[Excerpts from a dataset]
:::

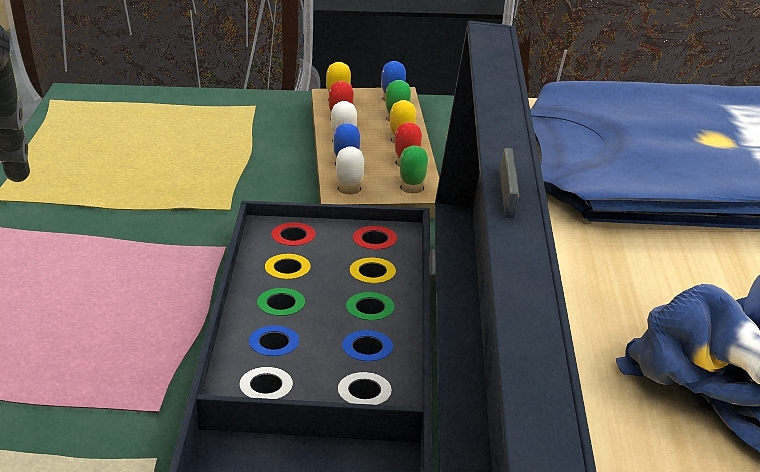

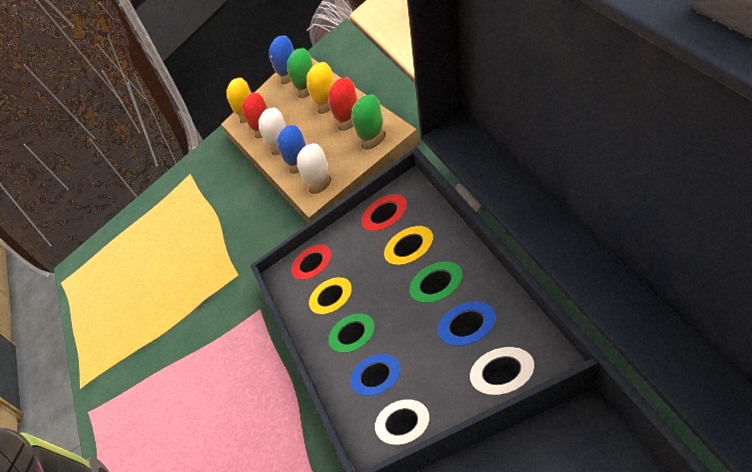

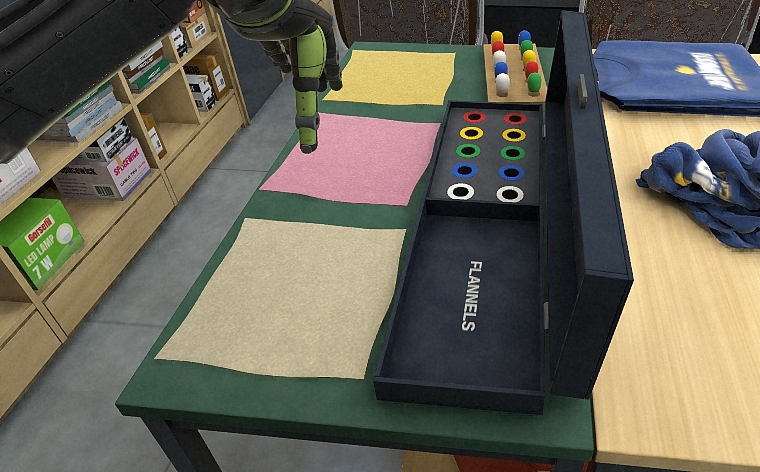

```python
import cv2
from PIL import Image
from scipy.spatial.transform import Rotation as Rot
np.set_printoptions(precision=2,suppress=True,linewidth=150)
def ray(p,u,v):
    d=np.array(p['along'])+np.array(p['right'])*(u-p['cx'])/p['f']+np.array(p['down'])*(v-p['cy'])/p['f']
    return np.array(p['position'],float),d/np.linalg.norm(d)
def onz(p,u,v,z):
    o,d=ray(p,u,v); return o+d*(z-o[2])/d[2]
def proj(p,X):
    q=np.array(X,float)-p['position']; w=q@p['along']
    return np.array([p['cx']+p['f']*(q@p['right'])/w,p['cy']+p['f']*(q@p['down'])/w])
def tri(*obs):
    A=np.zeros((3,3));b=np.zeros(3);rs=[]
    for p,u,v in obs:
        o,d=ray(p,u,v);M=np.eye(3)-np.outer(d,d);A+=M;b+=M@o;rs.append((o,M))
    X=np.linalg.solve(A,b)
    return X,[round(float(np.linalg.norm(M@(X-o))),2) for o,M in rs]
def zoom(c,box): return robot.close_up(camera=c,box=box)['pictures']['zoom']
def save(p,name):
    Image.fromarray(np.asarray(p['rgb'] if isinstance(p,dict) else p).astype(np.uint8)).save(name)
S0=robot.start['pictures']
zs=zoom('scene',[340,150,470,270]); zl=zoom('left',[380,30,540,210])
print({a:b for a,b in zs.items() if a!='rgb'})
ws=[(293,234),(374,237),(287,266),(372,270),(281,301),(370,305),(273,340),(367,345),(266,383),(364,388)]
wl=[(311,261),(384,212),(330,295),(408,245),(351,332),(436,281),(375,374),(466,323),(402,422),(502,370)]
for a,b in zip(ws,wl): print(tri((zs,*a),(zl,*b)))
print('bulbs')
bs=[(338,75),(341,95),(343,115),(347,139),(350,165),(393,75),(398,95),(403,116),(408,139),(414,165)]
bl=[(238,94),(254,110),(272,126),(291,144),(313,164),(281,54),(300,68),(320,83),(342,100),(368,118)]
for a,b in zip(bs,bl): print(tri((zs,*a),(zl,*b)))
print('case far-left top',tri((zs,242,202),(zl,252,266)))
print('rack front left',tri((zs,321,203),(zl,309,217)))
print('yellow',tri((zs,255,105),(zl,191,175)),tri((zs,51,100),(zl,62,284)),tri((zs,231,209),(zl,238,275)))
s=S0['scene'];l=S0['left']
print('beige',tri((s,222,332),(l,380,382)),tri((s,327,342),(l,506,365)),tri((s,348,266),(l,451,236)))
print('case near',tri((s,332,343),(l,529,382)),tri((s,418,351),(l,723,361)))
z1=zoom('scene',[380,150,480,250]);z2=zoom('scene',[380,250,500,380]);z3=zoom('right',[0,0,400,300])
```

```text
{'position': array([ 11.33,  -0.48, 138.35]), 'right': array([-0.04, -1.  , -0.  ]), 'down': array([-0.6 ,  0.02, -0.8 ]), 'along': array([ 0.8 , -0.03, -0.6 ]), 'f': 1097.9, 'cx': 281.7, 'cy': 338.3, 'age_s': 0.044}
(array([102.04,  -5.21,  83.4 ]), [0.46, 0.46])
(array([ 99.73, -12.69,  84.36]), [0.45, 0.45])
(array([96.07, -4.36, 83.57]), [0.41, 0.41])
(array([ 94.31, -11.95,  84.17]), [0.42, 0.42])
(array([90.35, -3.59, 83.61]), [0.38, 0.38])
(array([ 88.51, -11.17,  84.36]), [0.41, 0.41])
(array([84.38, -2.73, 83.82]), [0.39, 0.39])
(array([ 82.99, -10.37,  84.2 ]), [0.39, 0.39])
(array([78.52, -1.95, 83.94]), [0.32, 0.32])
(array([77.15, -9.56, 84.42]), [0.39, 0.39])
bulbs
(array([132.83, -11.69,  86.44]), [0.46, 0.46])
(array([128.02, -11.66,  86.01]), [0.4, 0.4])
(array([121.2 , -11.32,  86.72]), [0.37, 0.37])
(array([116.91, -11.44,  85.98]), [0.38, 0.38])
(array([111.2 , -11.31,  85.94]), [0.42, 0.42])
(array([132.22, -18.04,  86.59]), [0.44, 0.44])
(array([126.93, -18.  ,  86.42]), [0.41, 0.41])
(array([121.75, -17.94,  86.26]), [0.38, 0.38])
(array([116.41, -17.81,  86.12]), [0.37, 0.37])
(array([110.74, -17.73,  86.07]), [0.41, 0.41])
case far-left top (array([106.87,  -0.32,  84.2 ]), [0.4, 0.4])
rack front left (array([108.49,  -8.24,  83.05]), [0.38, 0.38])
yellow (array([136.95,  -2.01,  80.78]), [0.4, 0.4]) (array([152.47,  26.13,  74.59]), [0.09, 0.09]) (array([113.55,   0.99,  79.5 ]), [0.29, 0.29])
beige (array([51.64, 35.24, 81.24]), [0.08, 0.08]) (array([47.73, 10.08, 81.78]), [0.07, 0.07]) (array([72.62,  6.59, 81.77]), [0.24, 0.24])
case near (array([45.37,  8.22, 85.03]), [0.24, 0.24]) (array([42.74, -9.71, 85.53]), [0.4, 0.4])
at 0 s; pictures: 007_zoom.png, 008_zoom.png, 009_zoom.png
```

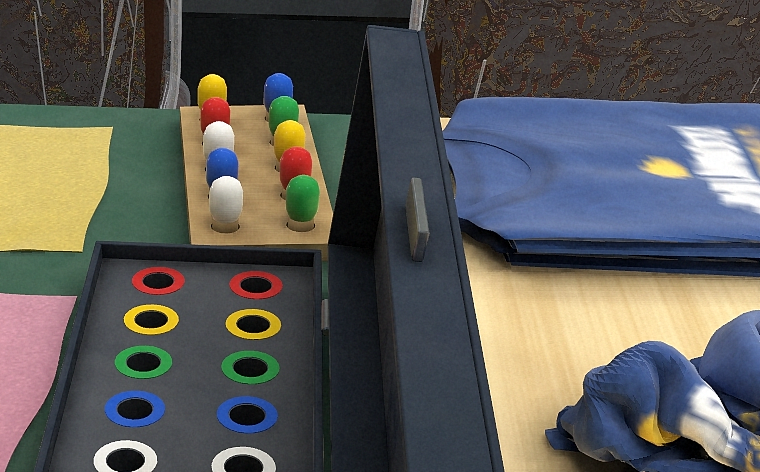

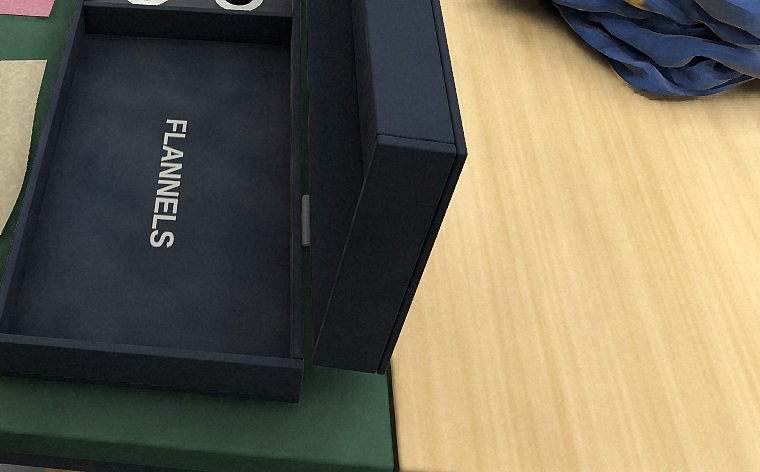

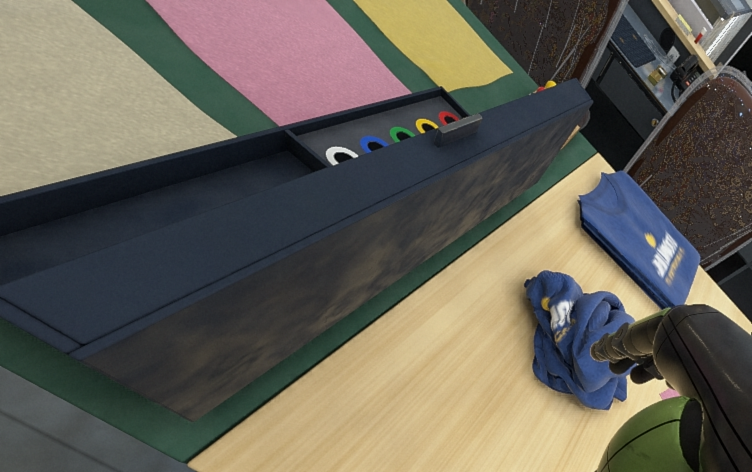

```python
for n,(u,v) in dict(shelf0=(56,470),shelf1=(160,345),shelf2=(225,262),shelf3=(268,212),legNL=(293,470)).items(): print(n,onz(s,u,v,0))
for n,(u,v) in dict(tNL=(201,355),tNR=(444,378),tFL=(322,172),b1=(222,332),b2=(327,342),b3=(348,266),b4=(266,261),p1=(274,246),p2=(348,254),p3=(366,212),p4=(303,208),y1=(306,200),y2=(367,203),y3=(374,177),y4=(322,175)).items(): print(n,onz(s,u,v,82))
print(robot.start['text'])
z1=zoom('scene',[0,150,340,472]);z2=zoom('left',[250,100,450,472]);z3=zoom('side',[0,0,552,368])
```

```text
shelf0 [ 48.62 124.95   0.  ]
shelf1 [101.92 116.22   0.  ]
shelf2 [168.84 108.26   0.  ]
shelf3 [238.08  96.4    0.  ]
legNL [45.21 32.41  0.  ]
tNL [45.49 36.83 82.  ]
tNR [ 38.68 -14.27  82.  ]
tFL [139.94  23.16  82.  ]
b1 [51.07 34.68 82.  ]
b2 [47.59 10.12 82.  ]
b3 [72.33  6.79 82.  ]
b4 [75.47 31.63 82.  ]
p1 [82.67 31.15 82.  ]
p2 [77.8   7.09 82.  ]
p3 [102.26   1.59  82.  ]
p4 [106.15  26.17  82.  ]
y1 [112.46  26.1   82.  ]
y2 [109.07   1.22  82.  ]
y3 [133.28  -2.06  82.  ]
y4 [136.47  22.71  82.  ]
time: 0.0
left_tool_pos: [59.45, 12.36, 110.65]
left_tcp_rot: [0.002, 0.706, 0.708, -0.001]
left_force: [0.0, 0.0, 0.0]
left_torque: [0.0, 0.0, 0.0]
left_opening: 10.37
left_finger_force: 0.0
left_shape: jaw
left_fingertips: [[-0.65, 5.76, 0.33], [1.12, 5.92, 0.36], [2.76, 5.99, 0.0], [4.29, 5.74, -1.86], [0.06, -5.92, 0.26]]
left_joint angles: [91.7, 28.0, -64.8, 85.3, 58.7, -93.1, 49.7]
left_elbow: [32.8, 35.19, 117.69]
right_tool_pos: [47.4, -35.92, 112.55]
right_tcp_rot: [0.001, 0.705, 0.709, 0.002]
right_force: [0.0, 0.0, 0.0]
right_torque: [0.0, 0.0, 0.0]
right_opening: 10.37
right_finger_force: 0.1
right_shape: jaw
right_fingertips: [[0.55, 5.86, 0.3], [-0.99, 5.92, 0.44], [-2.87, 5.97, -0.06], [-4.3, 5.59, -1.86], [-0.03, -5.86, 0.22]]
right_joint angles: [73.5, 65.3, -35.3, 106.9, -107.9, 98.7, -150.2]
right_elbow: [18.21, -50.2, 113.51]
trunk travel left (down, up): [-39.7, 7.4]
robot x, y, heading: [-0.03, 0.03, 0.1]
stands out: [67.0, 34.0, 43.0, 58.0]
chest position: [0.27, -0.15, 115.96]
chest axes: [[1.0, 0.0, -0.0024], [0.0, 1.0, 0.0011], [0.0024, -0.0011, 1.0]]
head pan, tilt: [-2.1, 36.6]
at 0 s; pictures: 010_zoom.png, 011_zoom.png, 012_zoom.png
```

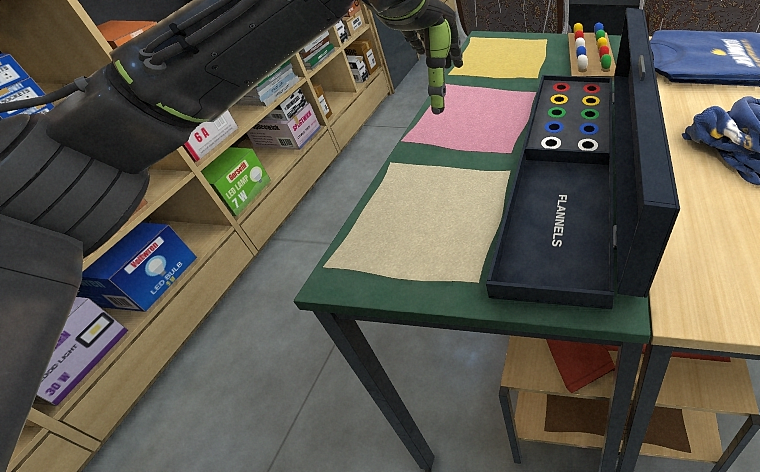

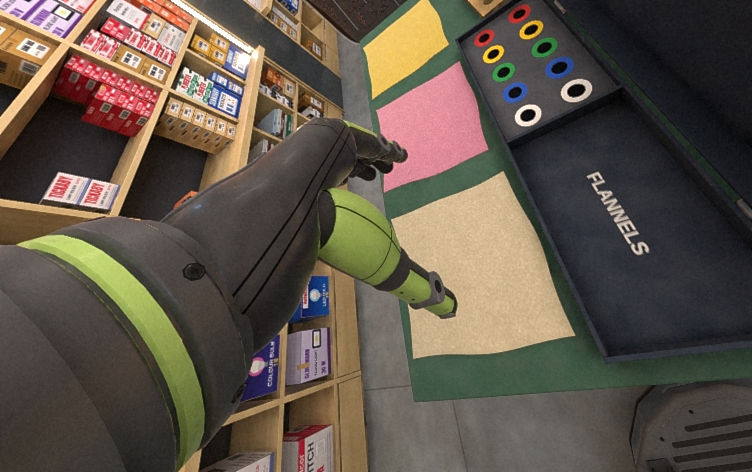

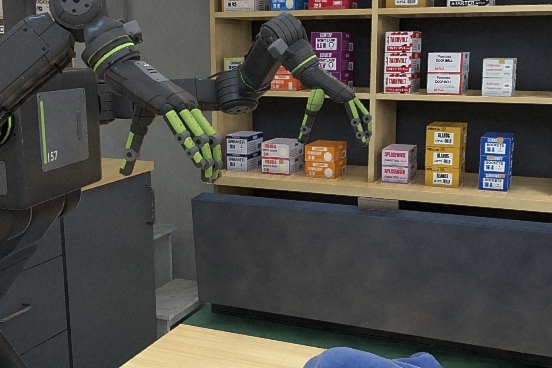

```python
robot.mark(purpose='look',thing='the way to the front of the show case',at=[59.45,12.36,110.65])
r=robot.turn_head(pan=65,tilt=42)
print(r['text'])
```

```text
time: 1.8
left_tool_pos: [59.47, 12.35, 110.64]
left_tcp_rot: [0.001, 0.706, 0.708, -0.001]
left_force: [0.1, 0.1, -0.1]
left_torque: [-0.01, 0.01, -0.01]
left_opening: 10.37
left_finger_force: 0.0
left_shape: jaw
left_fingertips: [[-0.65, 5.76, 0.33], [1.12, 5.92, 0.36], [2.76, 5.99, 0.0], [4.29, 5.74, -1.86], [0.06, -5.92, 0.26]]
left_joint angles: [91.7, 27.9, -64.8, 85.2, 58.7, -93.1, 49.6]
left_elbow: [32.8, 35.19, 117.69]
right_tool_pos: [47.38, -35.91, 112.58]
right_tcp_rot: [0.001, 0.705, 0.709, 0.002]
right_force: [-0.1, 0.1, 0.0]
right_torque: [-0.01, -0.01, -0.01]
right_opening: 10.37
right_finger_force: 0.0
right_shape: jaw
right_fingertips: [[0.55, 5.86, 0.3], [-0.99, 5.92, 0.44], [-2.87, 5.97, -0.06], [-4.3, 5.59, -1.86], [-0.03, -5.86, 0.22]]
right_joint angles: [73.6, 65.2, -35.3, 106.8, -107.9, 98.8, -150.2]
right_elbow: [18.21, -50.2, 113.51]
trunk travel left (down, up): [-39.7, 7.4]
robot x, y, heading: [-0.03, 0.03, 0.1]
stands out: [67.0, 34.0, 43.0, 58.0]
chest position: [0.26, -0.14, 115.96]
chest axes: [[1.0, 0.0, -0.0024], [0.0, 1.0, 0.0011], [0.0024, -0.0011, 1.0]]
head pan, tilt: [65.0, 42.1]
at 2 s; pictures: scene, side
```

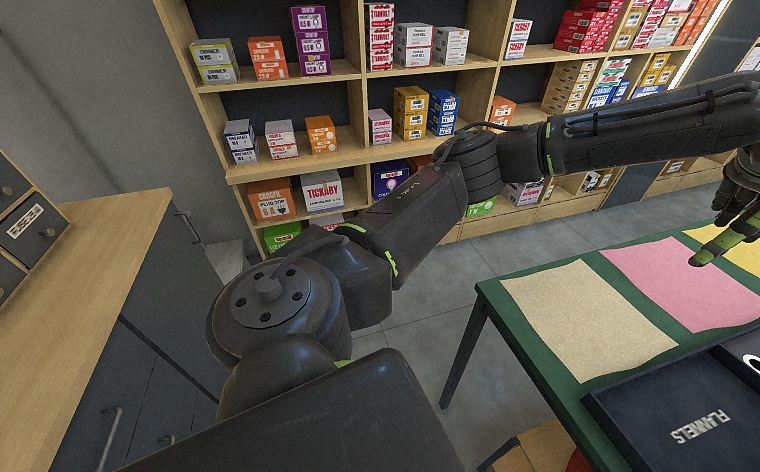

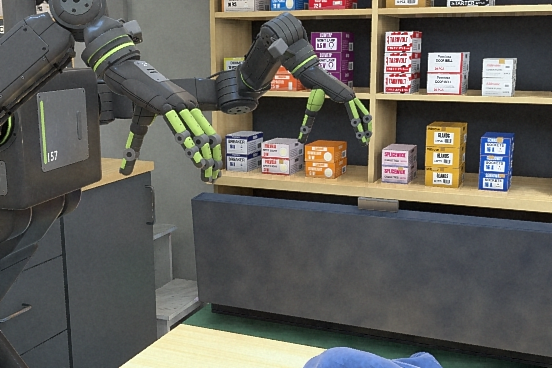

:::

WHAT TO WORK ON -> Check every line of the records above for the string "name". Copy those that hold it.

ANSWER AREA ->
def save(p,name):
    Image.fromarray(np.asarray(p['rgb'] if isinstance(p,dict) else p).astype(np.uint8)).save(name)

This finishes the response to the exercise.